It is a testament to market sentiment towards the dollar that Friday’s weaker than expected employment report has barely changed the markets perception, but the dollar may now simply be considered the best of a bad bunch of G7 currencies.
The employment report highlighted its tenuous nature with the March data being revised by more than 30%! The U.S. economy added 164k new jobs in April lower than the markets mean expectation of 192k but since the data is little more than an estimate itself it is hard to predict accurately.
Wage inflation was a little weaker than had been expected falling back to 2.6% following March’s 2.7%. This will have dampened expectations of a June hike from the FOMC since even if May’s data is stronger, Chairman Powell is unlikely to sanction a hike based on one month’s data.

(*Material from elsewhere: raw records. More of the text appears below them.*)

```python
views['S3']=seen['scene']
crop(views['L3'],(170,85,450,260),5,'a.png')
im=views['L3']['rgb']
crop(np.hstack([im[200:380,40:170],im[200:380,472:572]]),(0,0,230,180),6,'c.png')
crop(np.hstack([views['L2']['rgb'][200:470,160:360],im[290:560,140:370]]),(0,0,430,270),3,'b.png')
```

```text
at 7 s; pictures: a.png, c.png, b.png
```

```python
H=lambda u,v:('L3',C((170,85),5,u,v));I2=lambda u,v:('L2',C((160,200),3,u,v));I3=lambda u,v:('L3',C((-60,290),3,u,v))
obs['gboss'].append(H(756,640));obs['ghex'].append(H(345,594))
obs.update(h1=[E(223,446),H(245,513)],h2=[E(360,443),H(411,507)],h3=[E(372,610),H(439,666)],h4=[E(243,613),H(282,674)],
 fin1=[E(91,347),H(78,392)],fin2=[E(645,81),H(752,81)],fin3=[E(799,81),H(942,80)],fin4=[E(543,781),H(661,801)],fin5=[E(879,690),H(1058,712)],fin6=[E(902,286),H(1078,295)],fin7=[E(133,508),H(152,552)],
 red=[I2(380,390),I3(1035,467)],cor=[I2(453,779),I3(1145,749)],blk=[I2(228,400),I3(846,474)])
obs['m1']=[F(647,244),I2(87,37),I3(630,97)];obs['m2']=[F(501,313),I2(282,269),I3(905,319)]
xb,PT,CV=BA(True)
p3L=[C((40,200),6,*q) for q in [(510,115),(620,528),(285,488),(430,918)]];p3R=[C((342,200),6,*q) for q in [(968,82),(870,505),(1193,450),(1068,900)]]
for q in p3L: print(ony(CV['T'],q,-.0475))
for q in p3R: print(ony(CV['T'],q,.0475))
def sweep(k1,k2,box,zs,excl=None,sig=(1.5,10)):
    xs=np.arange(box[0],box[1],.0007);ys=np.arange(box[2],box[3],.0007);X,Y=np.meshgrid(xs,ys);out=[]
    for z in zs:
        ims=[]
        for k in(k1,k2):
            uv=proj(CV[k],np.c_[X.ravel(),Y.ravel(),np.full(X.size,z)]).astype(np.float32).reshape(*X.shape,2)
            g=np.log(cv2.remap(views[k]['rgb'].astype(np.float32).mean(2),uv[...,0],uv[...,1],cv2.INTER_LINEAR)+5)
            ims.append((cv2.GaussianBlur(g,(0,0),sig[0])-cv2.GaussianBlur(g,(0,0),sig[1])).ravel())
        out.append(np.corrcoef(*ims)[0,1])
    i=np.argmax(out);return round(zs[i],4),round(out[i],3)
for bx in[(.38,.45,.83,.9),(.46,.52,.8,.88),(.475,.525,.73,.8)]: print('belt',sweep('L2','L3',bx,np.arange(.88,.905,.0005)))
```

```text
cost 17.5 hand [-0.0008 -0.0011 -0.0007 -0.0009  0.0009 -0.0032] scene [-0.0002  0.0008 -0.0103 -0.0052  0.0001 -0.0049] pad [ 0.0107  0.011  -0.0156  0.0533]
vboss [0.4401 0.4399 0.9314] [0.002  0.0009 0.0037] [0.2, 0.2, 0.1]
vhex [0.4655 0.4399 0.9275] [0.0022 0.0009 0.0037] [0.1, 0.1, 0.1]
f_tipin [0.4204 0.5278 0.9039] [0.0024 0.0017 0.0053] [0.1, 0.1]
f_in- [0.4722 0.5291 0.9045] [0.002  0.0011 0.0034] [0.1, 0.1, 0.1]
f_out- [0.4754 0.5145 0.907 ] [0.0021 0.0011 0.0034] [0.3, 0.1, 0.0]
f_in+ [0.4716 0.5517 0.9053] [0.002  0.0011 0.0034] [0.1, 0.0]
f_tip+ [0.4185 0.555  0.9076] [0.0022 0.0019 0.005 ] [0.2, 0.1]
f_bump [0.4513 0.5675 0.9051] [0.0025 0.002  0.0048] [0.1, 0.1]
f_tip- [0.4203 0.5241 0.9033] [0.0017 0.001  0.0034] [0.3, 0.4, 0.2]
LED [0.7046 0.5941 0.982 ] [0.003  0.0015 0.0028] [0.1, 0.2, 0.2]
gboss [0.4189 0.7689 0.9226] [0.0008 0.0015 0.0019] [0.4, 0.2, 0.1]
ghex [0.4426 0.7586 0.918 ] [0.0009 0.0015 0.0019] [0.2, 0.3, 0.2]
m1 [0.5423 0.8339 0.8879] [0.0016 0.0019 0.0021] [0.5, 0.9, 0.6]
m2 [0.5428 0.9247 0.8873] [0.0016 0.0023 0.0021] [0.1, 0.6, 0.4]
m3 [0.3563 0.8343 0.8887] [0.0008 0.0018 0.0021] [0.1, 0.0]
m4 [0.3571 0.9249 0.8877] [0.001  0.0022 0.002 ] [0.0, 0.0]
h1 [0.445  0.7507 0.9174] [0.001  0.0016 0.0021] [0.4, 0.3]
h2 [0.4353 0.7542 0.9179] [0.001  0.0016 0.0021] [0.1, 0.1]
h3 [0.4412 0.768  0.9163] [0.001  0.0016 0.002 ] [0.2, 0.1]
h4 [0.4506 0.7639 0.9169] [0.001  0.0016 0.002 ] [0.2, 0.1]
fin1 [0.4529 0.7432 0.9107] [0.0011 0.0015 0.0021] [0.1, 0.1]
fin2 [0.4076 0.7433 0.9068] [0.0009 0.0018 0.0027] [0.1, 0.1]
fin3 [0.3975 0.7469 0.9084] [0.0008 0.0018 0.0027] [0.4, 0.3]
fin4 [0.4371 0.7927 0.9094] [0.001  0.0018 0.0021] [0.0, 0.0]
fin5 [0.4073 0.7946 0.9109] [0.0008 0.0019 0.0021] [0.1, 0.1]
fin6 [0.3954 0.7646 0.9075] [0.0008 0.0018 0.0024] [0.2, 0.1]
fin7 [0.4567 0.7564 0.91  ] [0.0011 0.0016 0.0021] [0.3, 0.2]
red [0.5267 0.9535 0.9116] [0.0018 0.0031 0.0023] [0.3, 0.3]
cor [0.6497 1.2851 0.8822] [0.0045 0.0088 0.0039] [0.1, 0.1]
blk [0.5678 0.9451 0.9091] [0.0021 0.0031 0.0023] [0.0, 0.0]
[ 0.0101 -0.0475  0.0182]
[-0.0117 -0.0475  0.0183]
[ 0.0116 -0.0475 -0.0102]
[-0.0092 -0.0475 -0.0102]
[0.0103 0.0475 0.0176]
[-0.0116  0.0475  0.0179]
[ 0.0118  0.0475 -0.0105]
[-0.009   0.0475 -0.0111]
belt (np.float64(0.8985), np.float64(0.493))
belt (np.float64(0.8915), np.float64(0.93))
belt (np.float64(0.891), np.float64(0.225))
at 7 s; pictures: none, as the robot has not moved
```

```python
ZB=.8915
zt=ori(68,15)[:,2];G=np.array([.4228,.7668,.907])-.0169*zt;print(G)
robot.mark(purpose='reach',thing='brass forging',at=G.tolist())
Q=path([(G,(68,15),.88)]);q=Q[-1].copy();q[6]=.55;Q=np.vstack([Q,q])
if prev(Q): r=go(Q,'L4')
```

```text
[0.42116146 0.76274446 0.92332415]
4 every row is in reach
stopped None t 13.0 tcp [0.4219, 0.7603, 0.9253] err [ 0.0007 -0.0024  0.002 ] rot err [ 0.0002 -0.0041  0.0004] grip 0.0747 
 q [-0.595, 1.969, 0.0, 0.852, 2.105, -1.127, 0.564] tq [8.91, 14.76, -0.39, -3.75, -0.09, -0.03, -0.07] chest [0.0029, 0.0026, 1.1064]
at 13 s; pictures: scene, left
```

Eurozone data provides reason for currency weakness
Over the past couple of weeks, we have seen economic data, particularly from the supposedly stronger economies of the region, turn lower culminating in weaker German industrial activity and a fall in overall Eurozone investor sentiment.
The single currency made a low of 1.1897 yesterday, perilously close to what many traders see as a “line in the sand” at 1.1880 below which the pace of the fall could increase and herald a period of sustained weakness.
The euro has been in reactive mode versus the dollar but has “kept pace” with the fall in Sterling which is significant in terms of the overall market view of the economy. While growth data has been acceptable, and inflation is clearly not an issue, the debt overhang, immigration and the “Macron plan” for greater integration could bring serious concerns for the continued stability of the currency.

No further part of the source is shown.